Physical Interpretations of Nyquist Plots for EDLC Electrodes and Devices

Electrochemical impedance spectroscopy (EIS) consists of plotting so-called Nyquist plots representing negative of the imaginary versus the real parts of the complex impedance of individual electrodes or electrochemical cells. To date, interpretations of Nyquist plots have been based on physical intuition and/or on the use of equivalent RC circuits. However, the resulting interpretations are not unique and have often been inconsistent in the literature. This study aims to provide unequivocal physical interpretations of electrochemical impedance spectroscopy (EIS) results for electric double layer capacitor (EDLC) electrodes and devices.
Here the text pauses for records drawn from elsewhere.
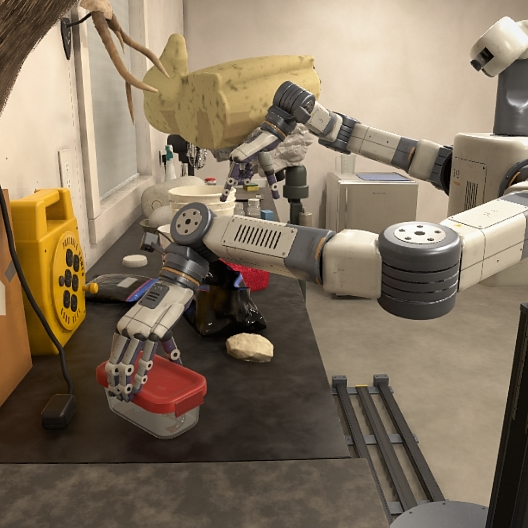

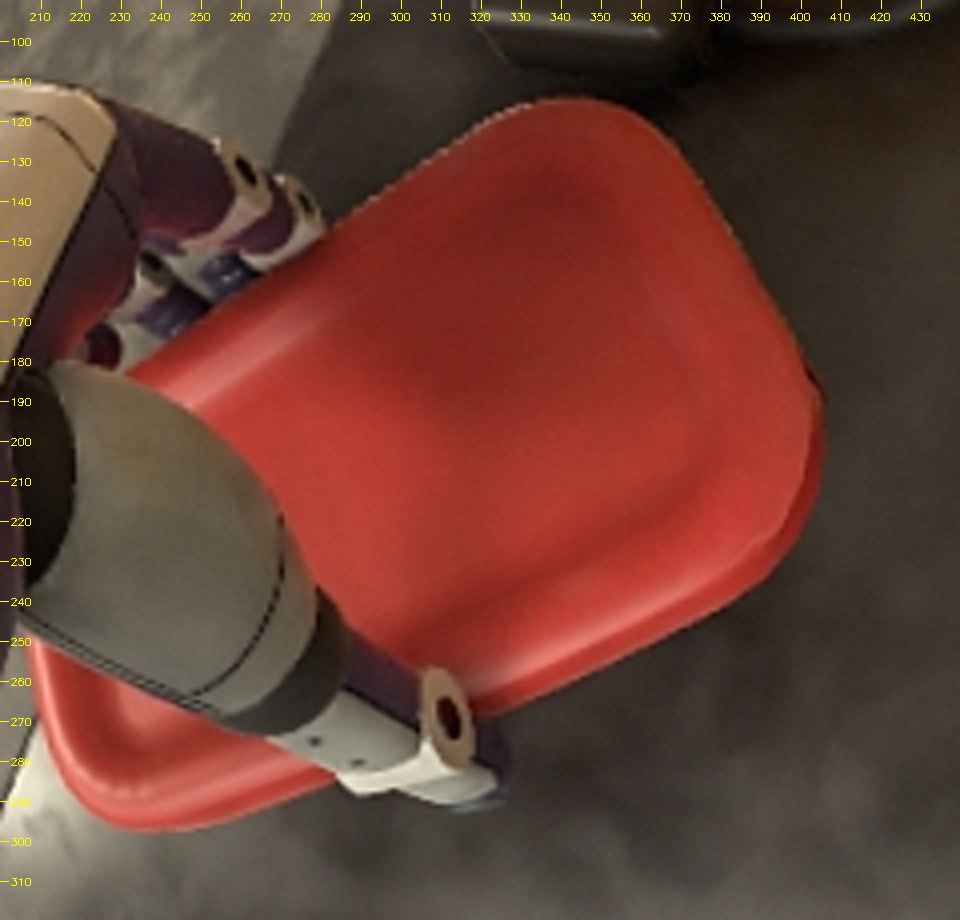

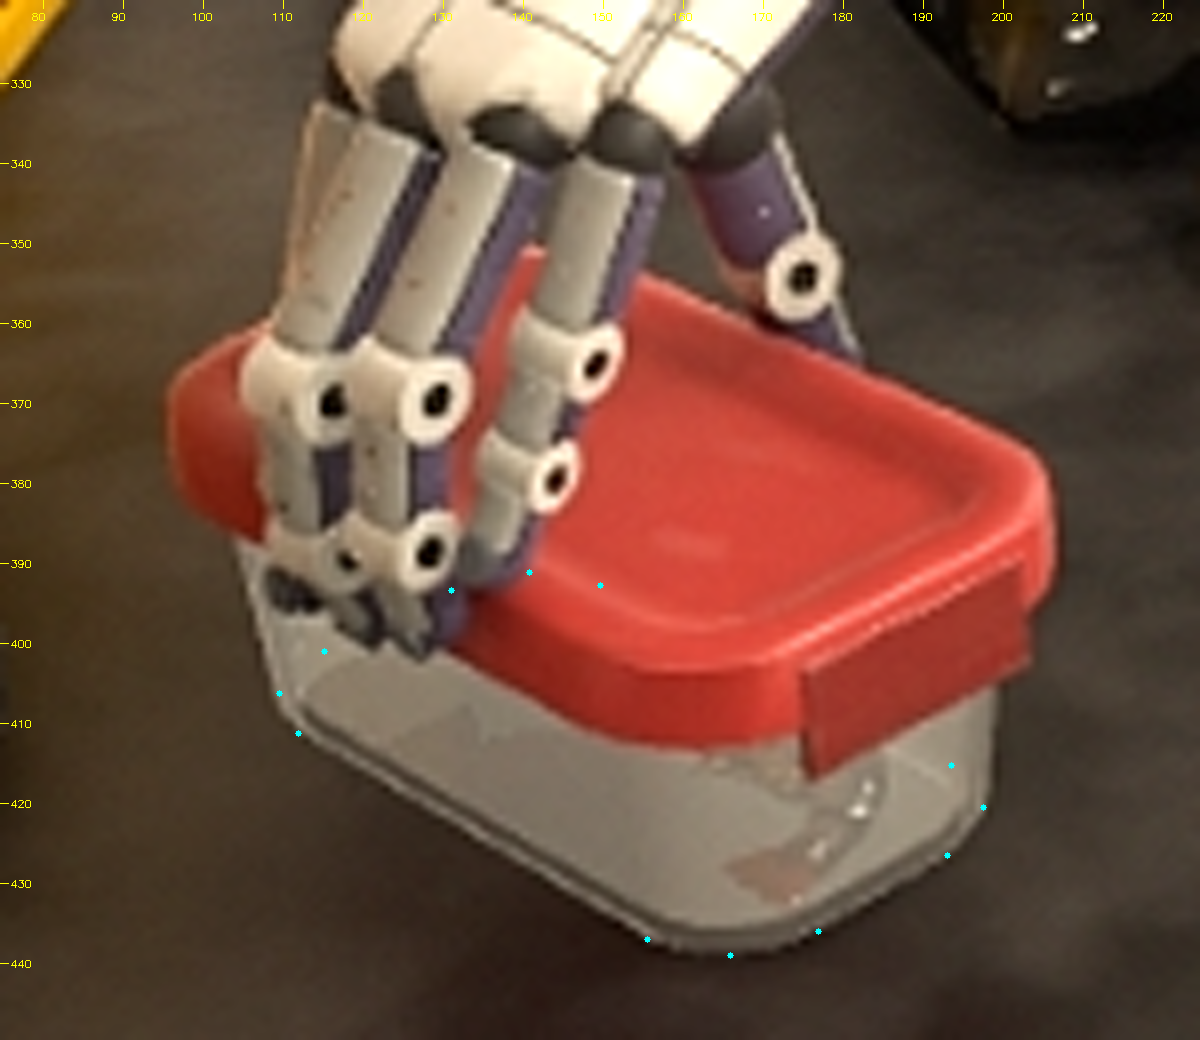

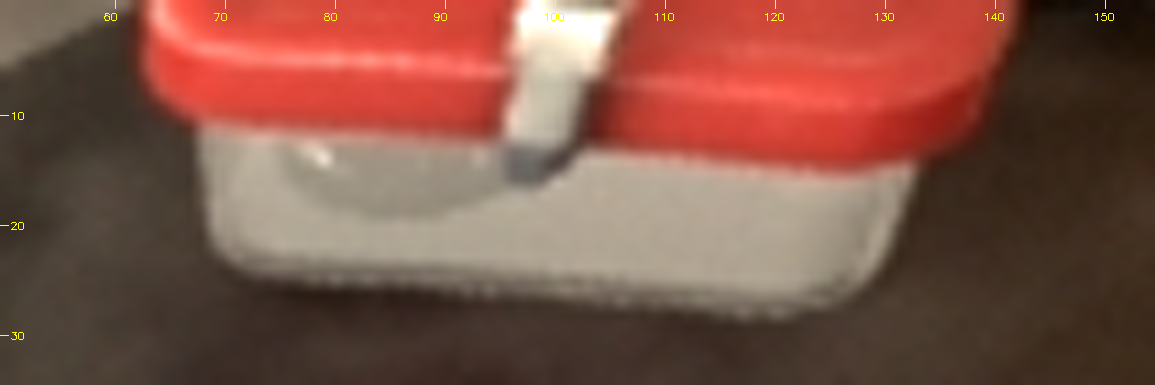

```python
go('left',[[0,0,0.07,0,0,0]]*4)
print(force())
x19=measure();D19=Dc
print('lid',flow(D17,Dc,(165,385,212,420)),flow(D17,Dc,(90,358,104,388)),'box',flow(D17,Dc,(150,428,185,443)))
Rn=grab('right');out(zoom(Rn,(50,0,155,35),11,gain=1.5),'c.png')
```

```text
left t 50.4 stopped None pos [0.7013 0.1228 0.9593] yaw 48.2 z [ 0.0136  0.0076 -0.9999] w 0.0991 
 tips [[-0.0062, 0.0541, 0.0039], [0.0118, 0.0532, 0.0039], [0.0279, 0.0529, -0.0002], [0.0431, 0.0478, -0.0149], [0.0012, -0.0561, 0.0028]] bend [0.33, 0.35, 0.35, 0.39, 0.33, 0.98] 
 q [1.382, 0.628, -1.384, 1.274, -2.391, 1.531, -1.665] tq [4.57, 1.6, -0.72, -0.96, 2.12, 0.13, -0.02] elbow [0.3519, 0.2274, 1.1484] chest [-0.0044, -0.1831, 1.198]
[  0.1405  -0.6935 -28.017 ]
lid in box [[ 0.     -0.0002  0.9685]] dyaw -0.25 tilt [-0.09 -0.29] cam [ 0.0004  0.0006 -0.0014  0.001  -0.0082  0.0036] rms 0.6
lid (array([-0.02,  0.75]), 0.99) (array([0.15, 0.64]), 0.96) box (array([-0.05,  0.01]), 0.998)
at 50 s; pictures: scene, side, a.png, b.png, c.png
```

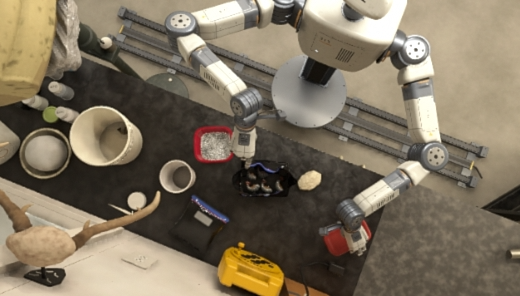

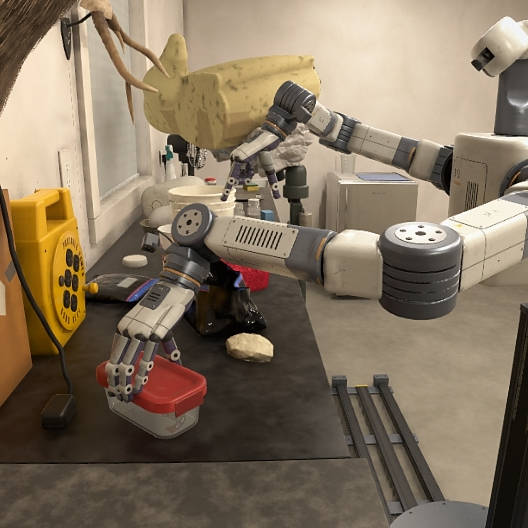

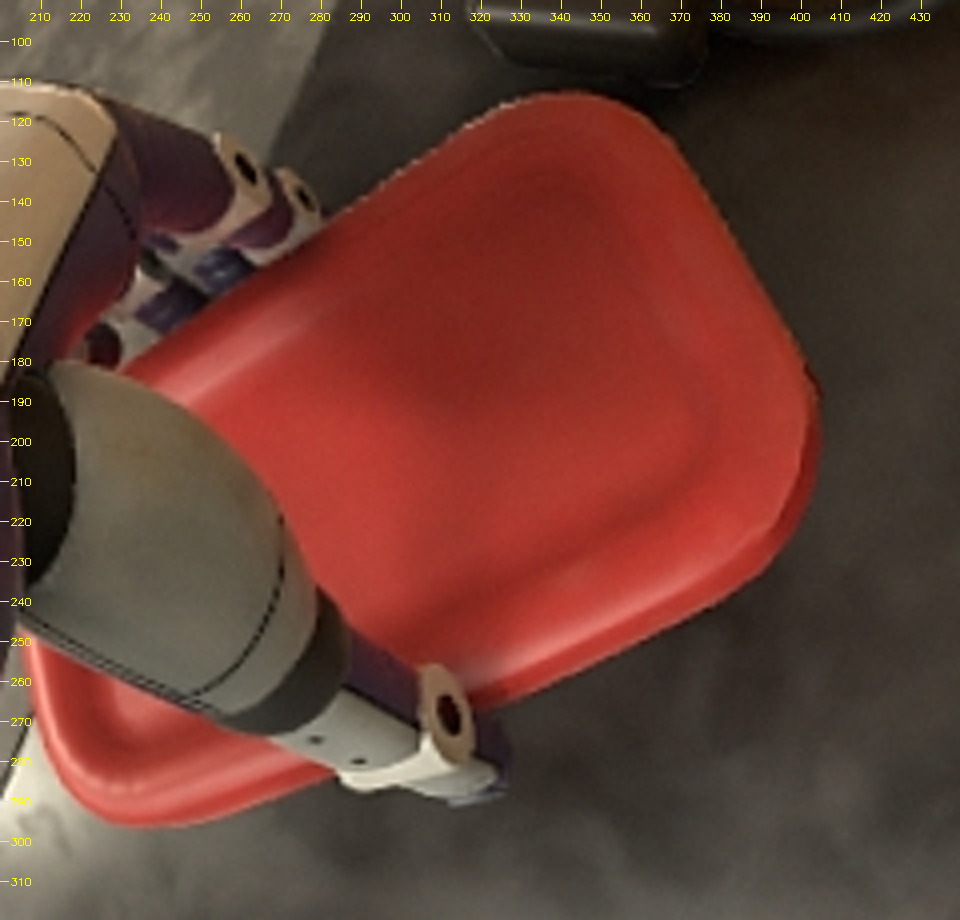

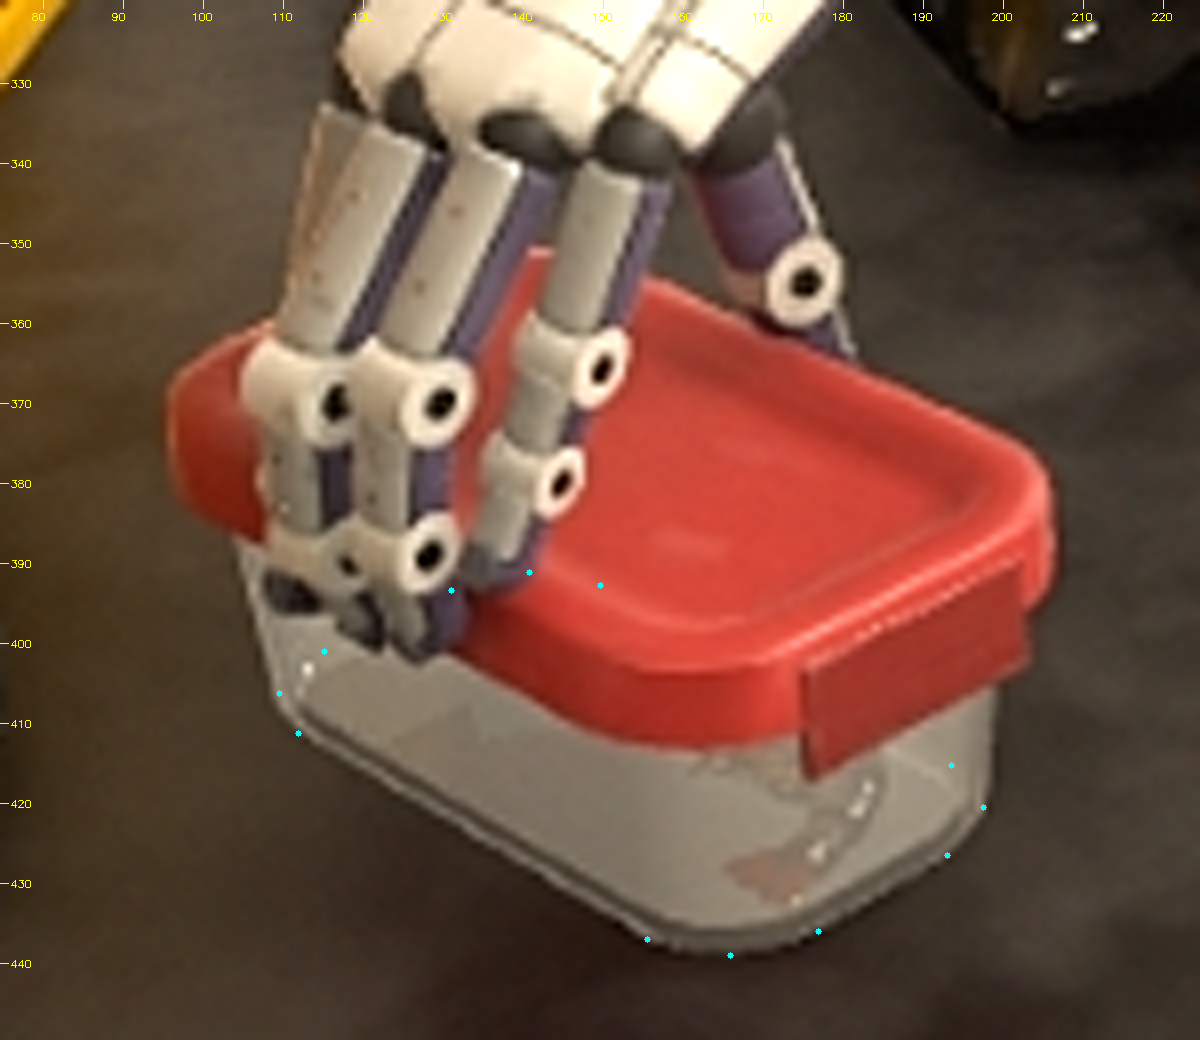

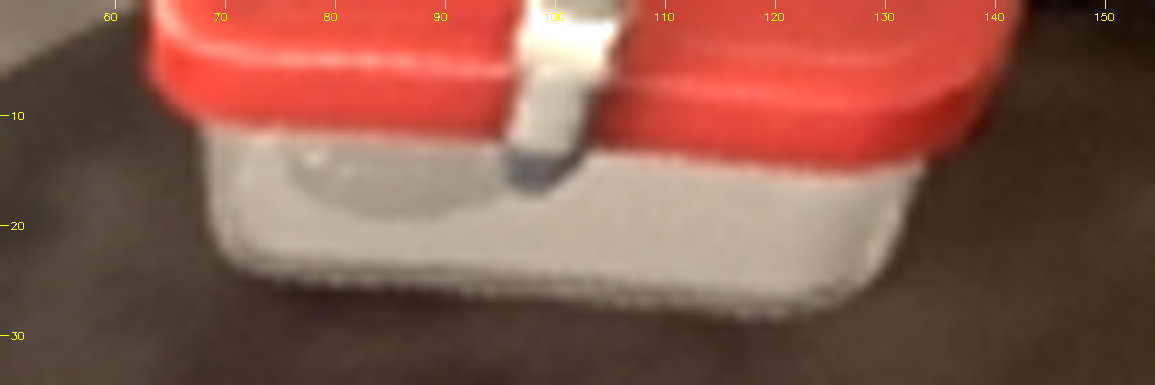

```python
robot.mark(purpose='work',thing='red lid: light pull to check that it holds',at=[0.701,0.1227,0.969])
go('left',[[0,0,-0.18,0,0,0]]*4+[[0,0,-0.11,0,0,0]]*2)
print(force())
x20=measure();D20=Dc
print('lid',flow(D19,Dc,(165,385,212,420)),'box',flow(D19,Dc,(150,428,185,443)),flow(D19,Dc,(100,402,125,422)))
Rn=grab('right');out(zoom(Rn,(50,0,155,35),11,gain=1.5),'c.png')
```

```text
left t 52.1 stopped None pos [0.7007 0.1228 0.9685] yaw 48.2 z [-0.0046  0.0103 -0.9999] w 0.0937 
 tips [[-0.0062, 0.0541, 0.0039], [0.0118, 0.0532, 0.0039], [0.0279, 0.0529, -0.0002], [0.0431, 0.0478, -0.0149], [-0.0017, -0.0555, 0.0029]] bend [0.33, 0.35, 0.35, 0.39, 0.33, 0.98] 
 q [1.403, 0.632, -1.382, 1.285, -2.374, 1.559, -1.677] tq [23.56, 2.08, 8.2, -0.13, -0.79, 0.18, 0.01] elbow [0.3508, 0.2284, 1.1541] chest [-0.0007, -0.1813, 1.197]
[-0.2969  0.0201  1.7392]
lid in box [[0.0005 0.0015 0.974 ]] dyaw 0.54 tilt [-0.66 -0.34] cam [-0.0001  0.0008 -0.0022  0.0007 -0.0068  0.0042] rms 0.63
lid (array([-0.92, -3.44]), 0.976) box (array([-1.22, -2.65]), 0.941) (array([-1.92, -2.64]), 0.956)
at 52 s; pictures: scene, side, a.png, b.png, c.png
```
To do so, a physicochemical transport model was used for numerically reproducing Nyquist plots accounting for (i) electric double layer (EDL) formation at the electrode/electrolyte interface, (ii) charge transport in the electrode, and (iii) ion electrodiffusion in binary and symmetric electrolytes. Typical Nyquist plots of EDLC electrodes were reproduced numerically for different electrode conductivity and thickness, electrolyte domain thickness, as well as ion diameter, diffusion coefficient, and concentrations. The electrode resistance, electrolyte resistance, and the equilibrium differential capacitance were identified from Nyquist plots without relying on equivalent RC circuits. The internal resistance retrieved from the numerically generated Nyquist plots was comparable to that retrieved from the “IR drop” in numerically simulated galvanostatic cycling. Furthermore, EIS simulations were performed for EDLC devices, and similar interpretations of Nyquist plots were obtained. Finally, these results and interpretations were confirmed experimentally using EDLC devices consisting of two identical activated-carbon electrodes in both aqueous and nonaqueous electrolytes.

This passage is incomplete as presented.